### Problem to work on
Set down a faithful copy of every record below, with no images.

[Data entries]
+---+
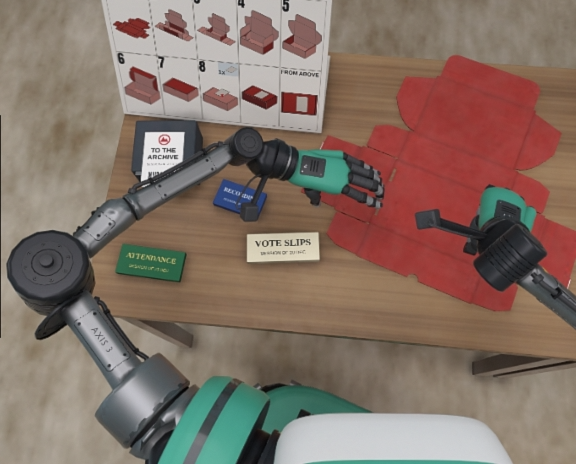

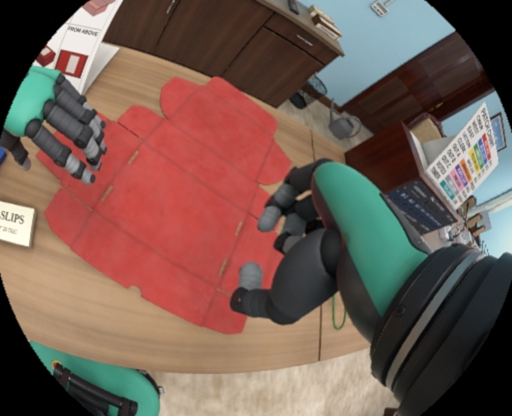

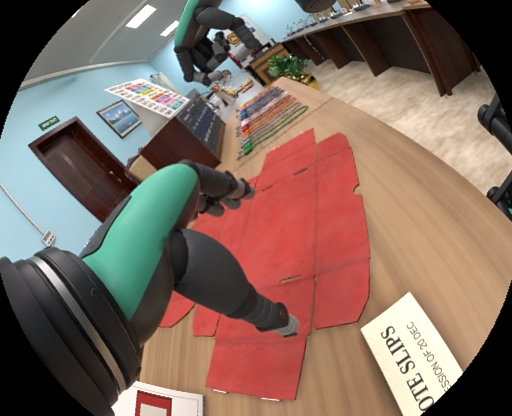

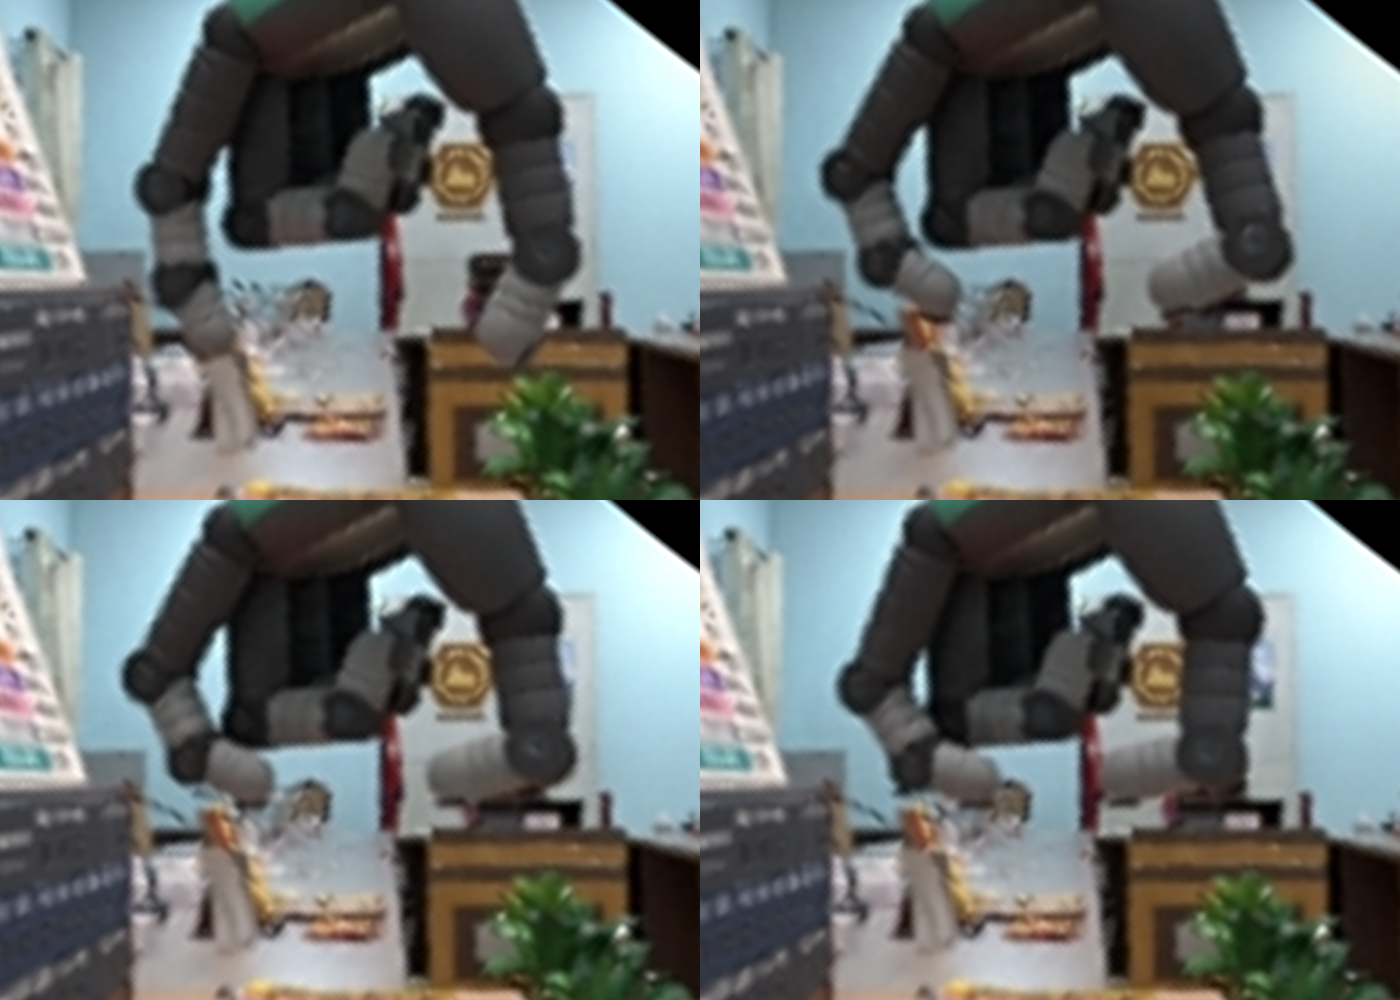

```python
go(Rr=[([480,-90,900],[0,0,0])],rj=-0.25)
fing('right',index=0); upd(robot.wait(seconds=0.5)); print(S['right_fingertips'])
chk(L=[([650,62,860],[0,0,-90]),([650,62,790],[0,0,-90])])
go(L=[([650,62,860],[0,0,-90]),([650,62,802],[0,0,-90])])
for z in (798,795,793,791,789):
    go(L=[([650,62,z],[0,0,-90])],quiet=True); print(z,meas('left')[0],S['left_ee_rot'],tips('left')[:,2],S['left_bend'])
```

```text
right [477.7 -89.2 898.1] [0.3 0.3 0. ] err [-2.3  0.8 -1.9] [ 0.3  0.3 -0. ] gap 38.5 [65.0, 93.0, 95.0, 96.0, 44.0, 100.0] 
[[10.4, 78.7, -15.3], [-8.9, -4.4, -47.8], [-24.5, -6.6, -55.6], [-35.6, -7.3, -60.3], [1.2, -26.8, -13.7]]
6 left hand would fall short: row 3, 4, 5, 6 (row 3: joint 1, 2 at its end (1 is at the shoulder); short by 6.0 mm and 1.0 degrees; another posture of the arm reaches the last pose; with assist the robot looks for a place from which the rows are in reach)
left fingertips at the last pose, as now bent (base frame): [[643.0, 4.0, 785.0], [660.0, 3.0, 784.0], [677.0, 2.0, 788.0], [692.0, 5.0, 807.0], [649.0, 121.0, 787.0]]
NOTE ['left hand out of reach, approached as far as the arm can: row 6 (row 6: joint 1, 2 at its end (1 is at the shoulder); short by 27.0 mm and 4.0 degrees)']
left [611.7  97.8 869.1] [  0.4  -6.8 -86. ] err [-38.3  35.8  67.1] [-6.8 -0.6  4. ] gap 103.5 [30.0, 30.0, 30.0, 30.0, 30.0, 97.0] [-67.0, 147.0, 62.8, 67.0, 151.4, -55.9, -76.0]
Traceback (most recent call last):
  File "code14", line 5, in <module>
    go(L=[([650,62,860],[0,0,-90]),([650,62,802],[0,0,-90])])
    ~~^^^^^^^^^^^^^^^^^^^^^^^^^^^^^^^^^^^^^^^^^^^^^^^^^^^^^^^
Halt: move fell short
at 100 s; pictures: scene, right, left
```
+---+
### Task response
```python
go(Rr=[([480,-90,900],[0,0,0])],rj=-0.25)
fing('right',index=0); upd(robot.wait(seconds=0.5)); print(S['right_fingertips'])
chk(L=[([650,62,860],[0,0,-90]),([650,62,790],[0,0,-90])])
go(L=[([650,62,860],[0,0,-90]),([650,62,802],[0,0,-90])])
for z in (798,795,793,791,789):
    go(L=[([650,62,z],[0,0,-90])],quiet=True); print(z,meas('left')[0],S['left_ee_rot'],tips('left')[:,2],S['left_bend'])
```

```text
right [477.7 -89.2 898.1] [0.3 0.3 0. ] err [-2.3  0.8 -1.9] [ 0.3  0.3 -0. ] gap 38.5 [65.0, 93.0, 95.0, 96.0, 44.0, 100.0] 
[[10.4, 78.7, -15.3], [-8.9, -4.4, -47.8], [-24.5, -6.6, -55.6], [-35.6, -7.3, -60.3], [1.2, -26.8, -13.7]]
6 left hand would fall short: row 3, 4, 5, 6 (row 3: joint 1, 2 at its end (1 is at the shoulder); short by 6.0 mm and 1.0 degrees; another posture of the arm reaches the last pose; with assist the robot looks for a place from which the rows are in reach)
left fingertips at the last pose, as now bent (base frame): [[643.0, 4.0, 785.0], [660.0, 3.0, 784.0], [677.0, 2.0, 788.0], [692.0, 5.0, 807.0], [649.0, 121.0, 787.0]]
NOTE ['left hand out of reach, approached as far as the arm can: row 6 (row 6: joint 1, 2 at its end (1 is at the shoulder); short by 27.0 mm and 4.0 degrees)']
left [611.7  97.8 869.1] [  0.4  -6.8 -86. ] err [-38.3  35.8  67.1] [-6.8 -0.6  4. ] gap 103.5 [30.0, 30.0, 30.0, 30.0, 30.0, 97.0] [-67.0, 147.0, 62.8, 67.0, 151.4, -55.9, -76.0]
Traceback (most recent call last):
  File "code14", line 5, in <module>
    go(L=[([650,62,860],[0,0,-90]),([650,62,802],[0,0,-90])])
    ~~^^^^^^^^^^^^^^^^^^^^^^^^^^^^^^^^^^^^^^^^^^^^^^^^^^^^^^^
Halt: move fell short
at 100 s; pictures: scene, right, left
```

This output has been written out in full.